Non si contano in quel periodo le trasferte a Roma per trattare gli affari del Comune, in primo luogo l’ampliamento della circoscrizione.

è doveroso precisare che la questione fu portata avanti dalla borghesia livornese, cioè non era socialmente trasversale perché i lavoratori, nella precarietà dei loro impieghi in piccole imprese, si tennero fuori. Solo i facchini della dogana mostrarono, in qualche occasione, interesse in quanto coinvolti dagli altri ceti portuali. Pare, comunque, che la massoneria livornese abbia premuto assai per la risoluzione in positivo del problema.

Trascorse inutilmente un anno finché Tonci, Bonichi e Foraboschi inviarono un appello dove si invitava il governo a pronunciarsi e in alternativa alla prima richiesta di 18 comuni si chiedeva almeno una circoscrizione comprendente Collesalvetti, Rosignano Marittimo, Cecina, Bibbona, Castagneto Carducci, Sassetta, Campiglia Marittima, Suvereto Piombino, cioè 9 comuni, il minimo indispensabile per lo sviluppo economico di Livorno.

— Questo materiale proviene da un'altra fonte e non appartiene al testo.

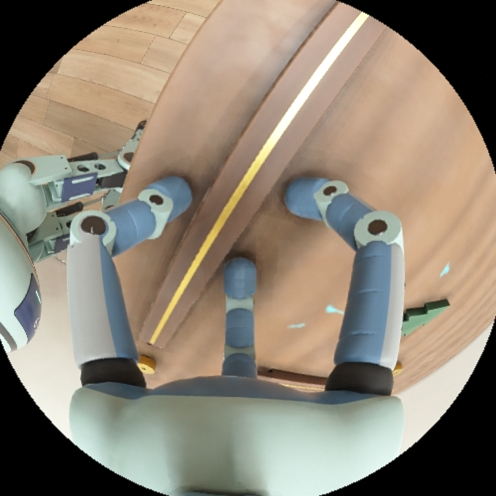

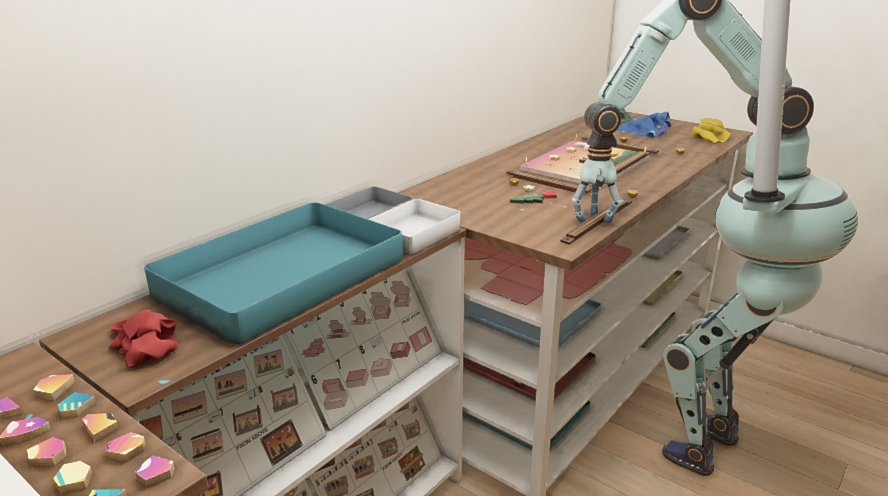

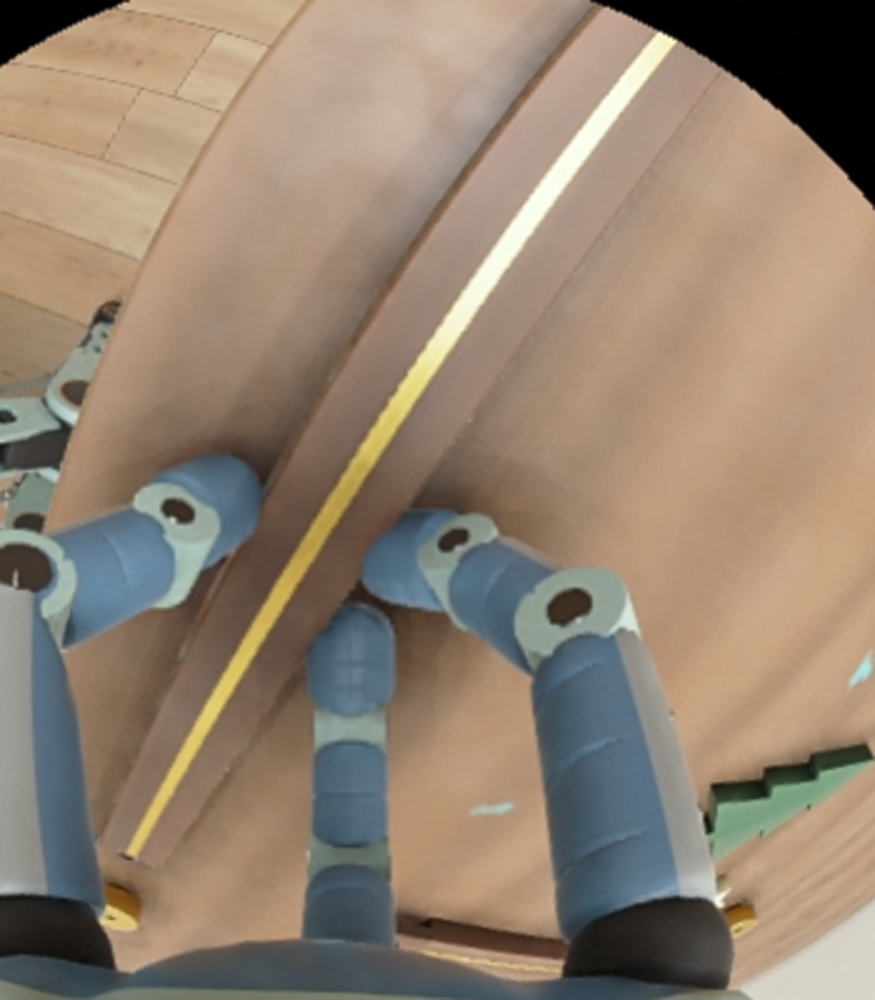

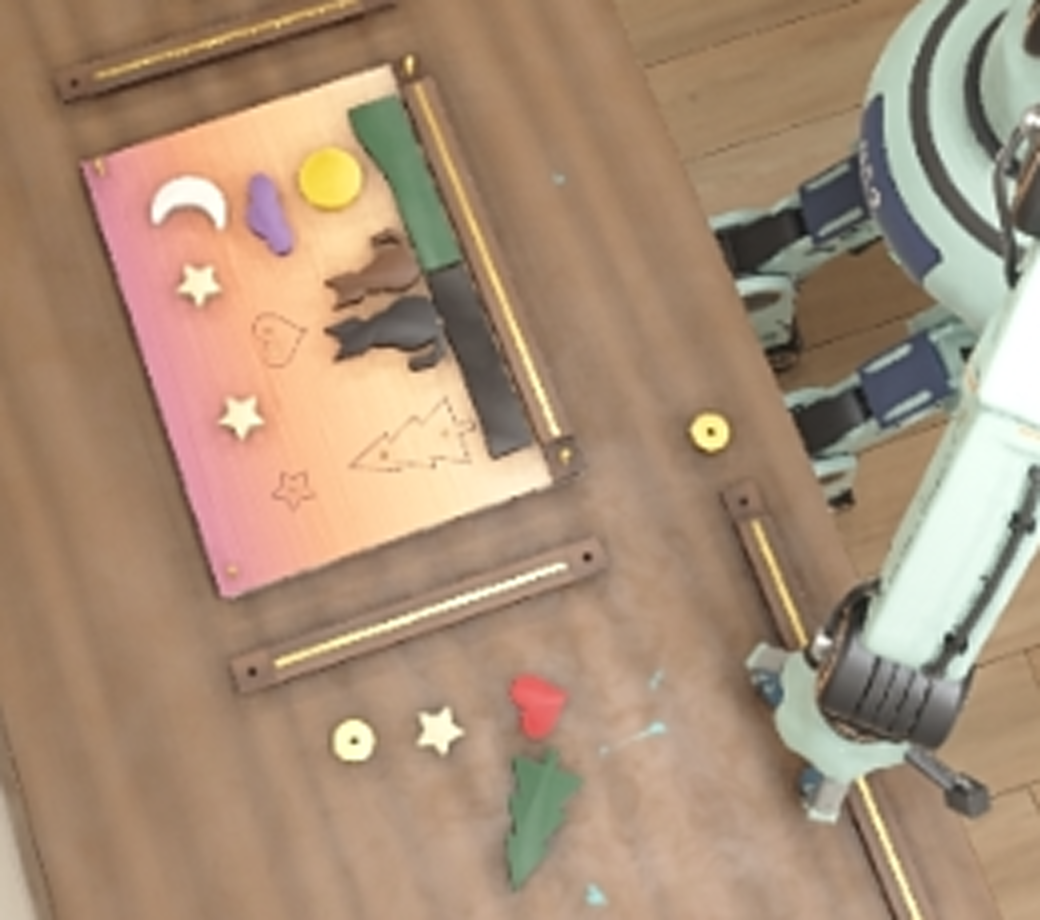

Il regio decreto n. 2011 del 15 novembre 1925, pubblicato in Gazzetta Ufficiale il 26 novembre, stabilì che i nove comuni anzidetti erano tolti alla Provincia di Pisa e Capraia isola era tolta a Genova per essere aggregati alla Provincia di Livorno.

Erano  trascorsi 77 anni di braccio di ferro. Un buon numero di pisani tornò a essere livornese.